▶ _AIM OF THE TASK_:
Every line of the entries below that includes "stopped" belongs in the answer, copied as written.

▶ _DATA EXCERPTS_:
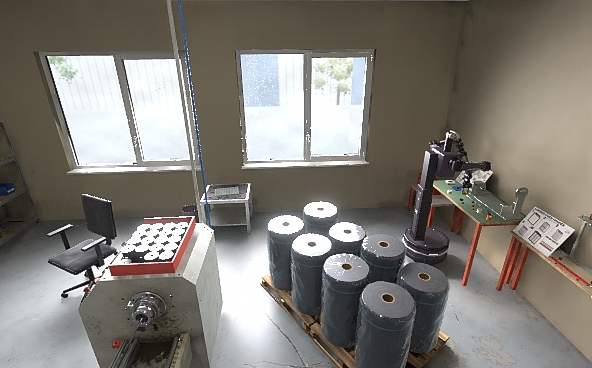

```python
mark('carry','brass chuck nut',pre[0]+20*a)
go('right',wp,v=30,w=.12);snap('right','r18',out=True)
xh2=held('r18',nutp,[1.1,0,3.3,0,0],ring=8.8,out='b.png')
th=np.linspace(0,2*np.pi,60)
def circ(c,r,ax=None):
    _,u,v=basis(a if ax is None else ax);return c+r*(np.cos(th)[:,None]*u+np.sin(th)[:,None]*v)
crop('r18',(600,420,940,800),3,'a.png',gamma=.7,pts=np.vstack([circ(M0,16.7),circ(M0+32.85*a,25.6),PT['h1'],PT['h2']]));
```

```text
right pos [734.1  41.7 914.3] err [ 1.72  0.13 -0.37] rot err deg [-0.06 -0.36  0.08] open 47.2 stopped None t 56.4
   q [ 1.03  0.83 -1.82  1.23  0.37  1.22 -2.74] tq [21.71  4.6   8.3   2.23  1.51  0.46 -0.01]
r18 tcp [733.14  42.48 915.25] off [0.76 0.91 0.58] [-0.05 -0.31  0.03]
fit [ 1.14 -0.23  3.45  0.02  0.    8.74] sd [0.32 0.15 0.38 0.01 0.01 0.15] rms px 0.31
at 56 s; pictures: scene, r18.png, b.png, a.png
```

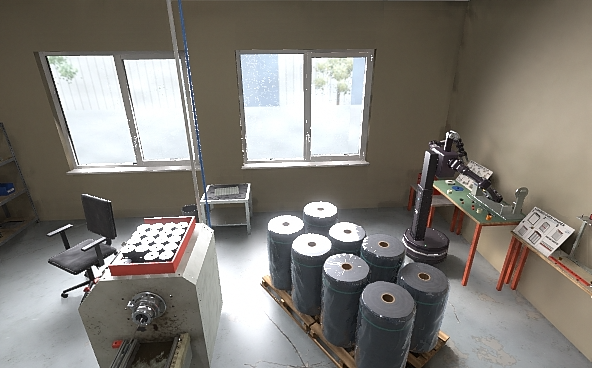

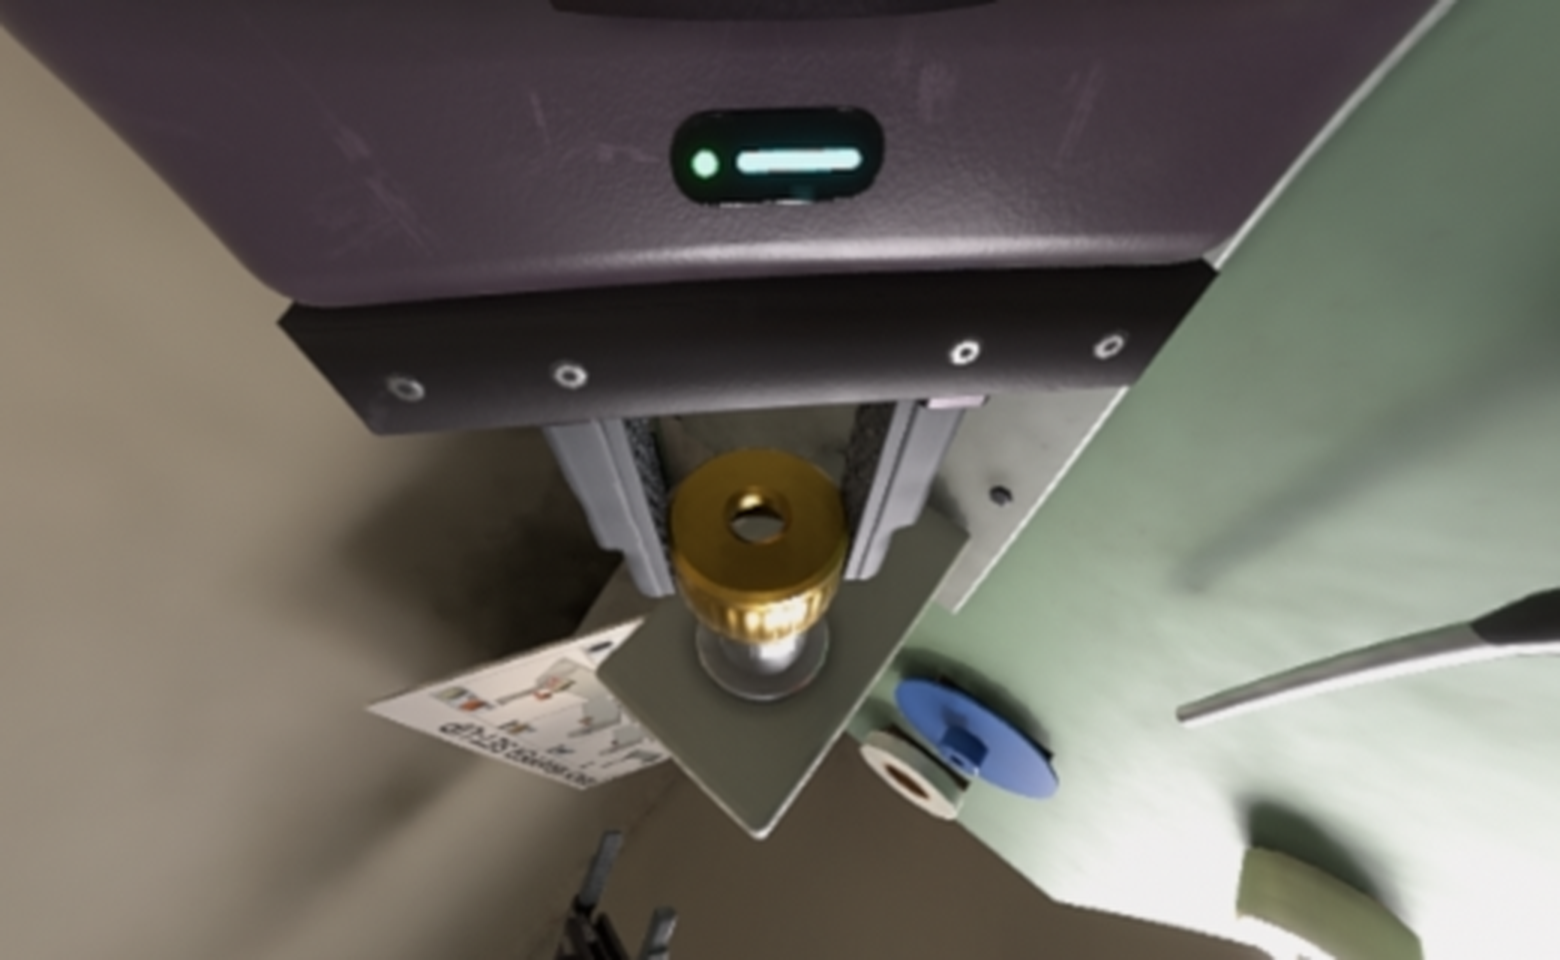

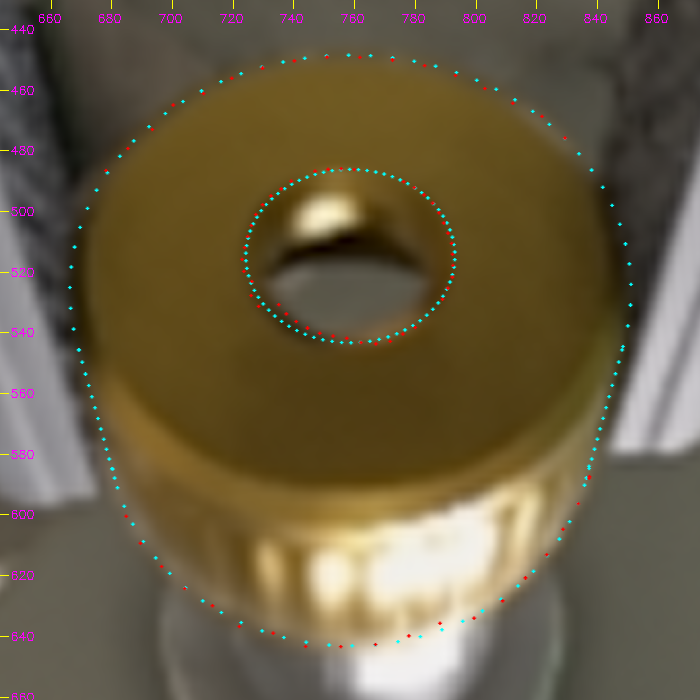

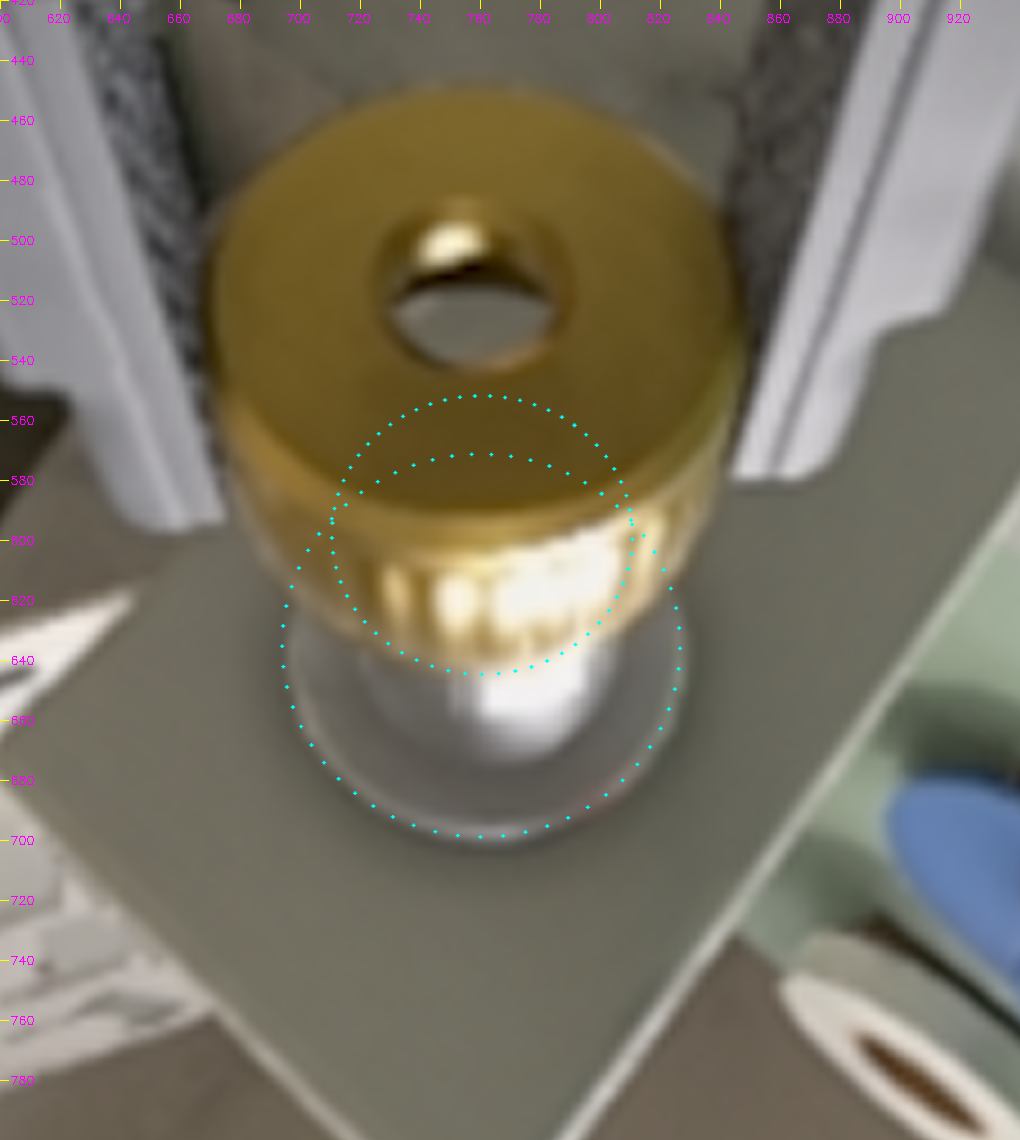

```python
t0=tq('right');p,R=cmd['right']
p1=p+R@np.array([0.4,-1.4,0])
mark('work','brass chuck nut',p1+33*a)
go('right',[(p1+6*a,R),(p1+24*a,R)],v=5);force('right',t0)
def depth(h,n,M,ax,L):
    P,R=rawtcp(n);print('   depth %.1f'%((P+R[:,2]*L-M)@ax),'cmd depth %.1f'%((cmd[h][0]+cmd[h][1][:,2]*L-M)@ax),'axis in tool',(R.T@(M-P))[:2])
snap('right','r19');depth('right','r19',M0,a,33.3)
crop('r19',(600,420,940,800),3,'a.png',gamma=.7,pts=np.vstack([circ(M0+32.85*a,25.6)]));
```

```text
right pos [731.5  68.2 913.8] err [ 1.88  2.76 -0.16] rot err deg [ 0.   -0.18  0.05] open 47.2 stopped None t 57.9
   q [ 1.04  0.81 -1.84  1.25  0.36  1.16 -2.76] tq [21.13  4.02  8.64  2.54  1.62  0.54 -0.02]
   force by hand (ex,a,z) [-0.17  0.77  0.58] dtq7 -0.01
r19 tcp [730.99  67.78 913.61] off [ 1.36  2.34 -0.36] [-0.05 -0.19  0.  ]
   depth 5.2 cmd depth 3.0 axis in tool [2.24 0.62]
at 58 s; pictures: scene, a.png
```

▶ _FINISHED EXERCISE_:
right pos [734.1  41.7 914.3] err [ 1.72  0.13 -0.37] rot err deg [-0.06 -0.36  0.08] open 47.2 stopped None t 56.4
right pos [731.5  68.2 913.8] err [ 1.88  2.76 -0.16] rot err deg [ 0.   -0.18  0.05] open 47.2 stopped None t 57.9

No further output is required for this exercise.